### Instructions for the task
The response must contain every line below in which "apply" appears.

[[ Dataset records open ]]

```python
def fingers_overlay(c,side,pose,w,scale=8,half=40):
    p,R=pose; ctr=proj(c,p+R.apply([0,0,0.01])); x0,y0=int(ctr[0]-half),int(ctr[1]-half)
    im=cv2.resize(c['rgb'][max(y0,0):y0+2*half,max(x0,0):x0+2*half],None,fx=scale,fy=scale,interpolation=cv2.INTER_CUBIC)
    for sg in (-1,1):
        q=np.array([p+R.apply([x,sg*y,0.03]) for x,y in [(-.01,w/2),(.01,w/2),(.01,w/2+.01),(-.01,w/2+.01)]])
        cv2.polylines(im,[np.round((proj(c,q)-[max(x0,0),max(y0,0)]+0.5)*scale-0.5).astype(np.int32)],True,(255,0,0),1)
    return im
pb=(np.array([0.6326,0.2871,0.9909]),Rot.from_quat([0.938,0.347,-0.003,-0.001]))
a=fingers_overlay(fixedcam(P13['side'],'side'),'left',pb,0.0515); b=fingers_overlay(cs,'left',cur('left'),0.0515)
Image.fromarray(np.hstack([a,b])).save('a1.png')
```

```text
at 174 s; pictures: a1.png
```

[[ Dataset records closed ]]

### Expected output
    p,R=pose; ctr=proj(c,p+R.apply([0,0,0.01])); x0,y0=int(ctr[0]-half),int(ctr[1]-half)
        q=np.array([p+R.apply([x,sg*y,0.03]) for x,y in [(-.01,w/2),(.01,w/2),(.01,w/2+.01),(-.01,w/2+.01)]])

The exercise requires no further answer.